Superior Tribunal de Justiça

AGRAVO EM RECURSO ESPECIAL Nº 1.182.900 - MS (2017/0258208-2)

RELATORA : MINISTRA MARIA ISABEL GALLOTTI

AGRAVANTE : ANTONIO CEZAR LACERDA ALVES

AGRAVANTE : BERENICE AULER KRABBE

ADVOGADO : FABIANO DE ANDRADE - MS006780

AGRAVADO : PAULA DIAS DA SILVA

ADVOGADO : ANTONIO NATAL DE OLIVEIRA - MS011527

DECISÃO

Trata-se de agravo em recurso especial interposto por ANTONIO

CEZAR LACERDA ALVES e outra, contra decisão que negou seguimento ao

recurso especial, com fundamento nas alíneas "a" e "c" do inciso III do artigo 105 da Constituição Federal, contra acórdão assim ementado:

APELAÇÃO CÍVEL. EMBARGOS À EXECUÇÃO. NOTAS PROMISSÓRIAS. ENDOSSO PÓSTUMO AO VENCIMENTO EM FAVOR DE EX-ESPOSA COMO SUPOSTO PAGAMENTO DE QUOTA-PARTE DA DIVISÃO DOS BENS DO CASAL. ENDOSSO DE MÁ-FÉ CARACTERIZADO. OPONIBILIDADE DAS EXCEÇÕES PESSOAIS DO DEVEDOR EM FACE DO TERCEIRO EXEQUENTE E ENDOSSATÁRIO.

A regra geral é a de que o título de crédito endossado desvincula- se da sua causa, conferindo ao endossatário as vantagens advindas dos princípios inerentes aos títulos de credito, notadamente o da autonomia das obrigações cambiais c inoponibilidade das exceções pessoais. Desse modo, não é possível opor ao terceiro portador de boa-fé a exceção de suposta ilicitude do ato que deu origem ao título.

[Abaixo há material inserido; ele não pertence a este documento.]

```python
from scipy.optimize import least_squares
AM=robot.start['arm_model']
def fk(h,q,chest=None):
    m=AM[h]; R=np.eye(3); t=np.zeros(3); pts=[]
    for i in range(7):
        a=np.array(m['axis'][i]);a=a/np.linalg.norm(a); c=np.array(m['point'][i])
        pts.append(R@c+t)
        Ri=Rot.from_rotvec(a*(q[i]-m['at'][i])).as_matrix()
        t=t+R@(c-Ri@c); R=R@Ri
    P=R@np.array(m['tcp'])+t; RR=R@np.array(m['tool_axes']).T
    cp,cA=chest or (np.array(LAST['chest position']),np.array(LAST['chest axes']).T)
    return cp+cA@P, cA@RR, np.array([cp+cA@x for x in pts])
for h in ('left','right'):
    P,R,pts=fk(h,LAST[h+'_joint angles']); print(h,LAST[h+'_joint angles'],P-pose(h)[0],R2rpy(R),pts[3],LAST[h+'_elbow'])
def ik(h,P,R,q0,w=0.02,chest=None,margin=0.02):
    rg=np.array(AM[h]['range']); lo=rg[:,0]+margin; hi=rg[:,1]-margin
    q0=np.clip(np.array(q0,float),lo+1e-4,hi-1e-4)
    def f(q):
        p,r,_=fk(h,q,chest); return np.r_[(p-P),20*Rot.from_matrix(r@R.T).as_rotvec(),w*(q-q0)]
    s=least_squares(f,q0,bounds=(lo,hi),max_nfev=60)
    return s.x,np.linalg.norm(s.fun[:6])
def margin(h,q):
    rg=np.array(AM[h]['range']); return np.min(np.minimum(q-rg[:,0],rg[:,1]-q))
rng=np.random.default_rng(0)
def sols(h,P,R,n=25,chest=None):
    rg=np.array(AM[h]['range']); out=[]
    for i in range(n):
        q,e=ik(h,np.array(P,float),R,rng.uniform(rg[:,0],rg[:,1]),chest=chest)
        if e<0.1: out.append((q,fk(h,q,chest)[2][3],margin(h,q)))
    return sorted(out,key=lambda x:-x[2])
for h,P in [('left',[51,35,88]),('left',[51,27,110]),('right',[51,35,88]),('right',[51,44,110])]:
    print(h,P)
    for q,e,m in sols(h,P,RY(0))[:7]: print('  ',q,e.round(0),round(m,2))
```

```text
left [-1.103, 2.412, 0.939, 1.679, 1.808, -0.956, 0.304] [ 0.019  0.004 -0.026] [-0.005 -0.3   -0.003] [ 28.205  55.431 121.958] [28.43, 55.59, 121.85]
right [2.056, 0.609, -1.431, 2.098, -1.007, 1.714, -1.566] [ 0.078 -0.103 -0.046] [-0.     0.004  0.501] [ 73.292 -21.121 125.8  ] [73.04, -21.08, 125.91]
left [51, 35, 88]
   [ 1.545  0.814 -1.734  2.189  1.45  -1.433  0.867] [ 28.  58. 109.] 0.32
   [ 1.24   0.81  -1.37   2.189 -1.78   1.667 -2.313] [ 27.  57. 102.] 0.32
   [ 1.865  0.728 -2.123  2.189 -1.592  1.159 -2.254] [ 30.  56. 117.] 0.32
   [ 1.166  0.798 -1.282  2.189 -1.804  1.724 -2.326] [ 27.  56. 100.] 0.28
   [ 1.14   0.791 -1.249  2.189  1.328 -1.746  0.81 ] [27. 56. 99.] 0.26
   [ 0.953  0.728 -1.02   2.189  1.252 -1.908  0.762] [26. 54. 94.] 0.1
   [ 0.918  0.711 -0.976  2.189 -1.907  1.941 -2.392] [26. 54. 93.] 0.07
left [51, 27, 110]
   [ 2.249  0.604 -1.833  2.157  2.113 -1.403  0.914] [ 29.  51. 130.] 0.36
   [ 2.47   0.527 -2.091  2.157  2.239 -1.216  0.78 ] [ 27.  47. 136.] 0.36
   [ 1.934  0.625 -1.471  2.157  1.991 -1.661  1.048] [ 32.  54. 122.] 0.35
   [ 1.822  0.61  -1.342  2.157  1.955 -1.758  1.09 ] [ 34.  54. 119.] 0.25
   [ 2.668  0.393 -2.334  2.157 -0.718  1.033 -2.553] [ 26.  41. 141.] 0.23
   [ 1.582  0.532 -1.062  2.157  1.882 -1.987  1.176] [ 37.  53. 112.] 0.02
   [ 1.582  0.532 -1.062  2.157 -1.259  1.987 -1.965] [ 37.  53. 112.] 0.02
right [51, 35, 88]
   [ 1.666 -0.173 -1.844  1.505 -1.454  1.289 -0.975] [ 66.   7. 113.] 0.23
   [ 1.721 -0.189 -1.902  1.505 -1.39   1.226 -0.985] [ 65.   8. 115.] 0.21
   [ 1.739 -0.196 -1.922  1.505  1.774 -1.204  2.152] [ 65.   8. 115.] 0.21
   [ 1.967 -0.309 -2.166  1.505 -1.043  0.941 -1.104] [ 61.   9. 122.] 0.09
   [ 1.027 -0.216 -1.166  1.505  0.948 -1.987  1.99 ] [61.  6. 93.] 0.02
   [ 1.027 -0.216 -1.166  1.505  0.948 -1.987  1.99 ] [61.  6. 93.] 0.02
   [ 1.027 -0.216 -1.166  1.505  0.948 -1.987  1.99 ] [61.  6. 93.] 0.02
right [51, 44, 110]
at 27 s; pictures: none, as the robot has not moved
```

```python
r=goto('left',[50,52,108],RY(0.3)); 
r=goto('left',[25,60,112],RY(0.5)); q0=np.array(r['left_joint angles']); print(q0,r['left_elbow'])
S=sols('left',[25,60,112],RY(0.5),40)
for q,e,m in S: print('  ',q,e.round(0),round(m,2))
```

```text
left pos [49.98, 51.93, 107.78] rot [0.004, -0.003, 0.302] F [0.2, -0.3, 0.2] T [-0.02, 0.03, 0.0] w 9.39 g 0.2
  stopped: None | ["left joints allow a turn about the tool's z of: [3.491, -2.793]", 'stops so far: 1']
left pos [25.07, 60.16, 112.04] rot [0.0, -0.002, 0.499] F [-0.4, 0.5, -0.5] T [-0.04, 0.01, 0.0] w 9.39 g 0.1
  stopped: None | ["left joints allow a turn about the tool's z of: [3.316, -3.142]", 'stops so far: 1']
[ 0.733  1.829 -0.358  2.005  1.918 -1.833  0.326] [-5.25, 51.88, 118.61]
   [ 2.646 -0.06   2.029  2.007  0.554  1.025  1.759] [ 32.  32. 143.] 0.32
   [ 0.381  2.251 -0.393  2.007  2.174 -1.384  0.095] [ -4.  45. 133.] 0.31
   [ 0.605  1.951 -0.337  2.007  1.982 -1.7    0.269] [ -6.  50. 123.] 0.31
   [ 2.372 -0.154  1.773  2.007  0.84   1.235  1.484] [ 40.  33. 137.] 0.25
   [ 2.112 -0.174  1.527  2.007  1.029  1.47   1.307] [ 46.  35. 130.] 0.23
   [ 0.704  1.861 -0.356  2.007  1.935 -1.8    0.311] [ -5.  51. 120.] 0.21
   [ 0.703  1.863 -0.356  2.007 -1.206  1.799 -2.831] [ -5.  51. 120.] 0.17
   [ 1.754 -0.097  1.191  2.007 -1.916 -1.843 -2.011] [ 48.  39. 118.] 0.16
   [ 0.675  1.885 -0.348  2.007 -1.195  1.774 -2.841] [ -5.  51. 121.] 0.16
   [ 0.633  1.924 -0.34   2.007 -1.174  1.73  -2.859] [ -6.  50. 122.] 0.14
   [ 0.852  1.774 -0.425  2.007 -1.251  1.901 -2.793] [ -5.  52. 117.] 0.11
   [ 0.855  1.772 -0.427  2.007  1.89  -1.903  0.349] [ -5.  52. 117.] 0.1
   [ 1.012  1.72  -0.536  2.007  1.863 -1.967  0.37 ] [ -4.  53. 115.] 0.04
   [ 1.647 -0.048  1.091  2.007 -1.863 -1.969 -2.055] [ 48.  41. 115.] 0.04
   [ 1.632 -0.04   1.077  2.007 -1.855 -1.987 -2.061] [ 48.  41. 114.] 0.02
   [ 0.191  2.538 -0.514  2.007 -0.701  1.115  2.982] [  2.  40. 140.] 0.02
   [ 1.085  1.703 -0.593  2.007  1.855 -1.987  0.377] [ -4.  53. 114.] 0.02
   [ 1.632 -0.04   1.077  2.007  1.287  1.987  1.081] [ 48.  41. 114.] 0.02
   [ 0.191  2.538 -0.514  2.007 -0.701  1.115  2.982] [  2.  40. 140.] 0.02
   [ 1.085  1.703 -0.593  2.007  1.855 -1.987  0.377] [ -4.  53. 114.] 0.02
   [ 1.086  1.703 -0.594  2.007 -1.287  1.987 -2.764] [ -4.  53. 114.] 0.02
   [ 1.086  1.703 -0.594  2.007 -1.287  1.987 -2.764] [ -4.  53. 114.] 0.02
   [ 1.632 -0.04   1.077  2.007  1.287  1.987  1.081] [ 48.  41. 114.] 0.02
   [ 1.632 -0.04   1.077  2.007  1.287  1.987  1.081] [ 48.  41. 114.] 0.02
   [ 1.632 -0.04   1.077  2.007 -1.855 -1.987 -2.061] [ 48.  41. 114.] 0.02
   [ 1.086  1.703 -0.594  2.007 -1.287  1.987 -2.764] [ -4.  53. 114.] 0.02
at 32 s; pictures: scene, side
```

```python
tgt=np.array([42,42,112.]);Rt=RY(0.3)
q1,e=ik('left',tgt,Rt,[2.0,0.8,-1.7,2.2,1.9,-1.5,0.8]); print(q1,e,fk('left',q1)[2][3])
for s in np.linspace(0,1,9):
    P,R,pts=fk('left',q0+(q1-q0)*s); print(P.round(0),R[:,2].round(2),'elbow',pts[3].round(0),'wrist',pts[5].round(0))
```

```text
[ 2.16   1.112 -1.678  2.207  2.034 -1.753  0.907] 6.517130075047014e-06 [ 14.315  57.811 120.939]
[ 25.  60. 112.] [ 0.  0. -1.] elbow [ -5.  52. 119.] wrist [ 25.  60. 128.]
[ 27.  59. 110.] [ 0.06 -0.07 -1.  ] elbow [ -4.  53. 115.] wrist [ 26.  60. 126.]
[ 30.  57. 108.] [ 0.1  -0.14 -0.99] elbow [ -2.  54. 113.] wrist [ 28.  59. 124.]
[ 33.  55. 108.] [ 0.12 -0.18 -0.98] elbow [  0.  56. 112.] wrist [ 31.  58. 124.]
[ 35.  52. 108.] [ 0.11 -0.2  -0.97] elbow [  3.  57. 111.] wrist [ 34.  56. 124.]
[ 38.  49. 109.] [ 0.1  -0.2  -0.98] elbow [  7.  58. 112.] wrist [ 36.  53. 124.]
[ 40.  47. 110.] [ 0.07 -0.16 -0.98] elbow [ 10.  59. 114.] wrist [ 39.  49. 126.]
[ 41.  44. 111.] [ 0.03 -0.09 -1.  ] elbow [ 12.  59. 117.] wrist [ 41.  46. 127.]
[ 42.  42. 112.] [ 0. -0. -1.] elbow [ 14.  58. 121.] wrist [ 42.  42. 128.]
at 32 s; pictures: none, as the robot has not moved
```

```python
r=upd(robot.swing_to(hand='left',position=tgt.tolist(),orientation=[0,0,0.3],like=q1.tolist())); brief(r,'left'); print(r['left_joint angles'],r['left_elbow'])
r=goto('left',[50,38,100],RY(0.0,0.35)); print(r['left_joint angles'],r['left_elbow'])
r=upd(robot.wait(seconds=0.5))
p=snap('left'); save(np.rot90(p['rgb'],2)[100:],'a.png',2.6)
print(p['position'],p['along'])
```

Todavia, se se afere que o endosso ocorreu depois do vencimento das notas promissórias e se deram em favor da ex-esposa, de quem o credor originário estava se separando judicialmente, como suposto pagamento de sua quota-parte na divisão do patrimônio do casal, não se afigura, ante as circunstâncias da causa, que a endossatária esteja de boa-fé, pelo que se torna possível ao devedor discutir, perante ela, a causa debendi originária.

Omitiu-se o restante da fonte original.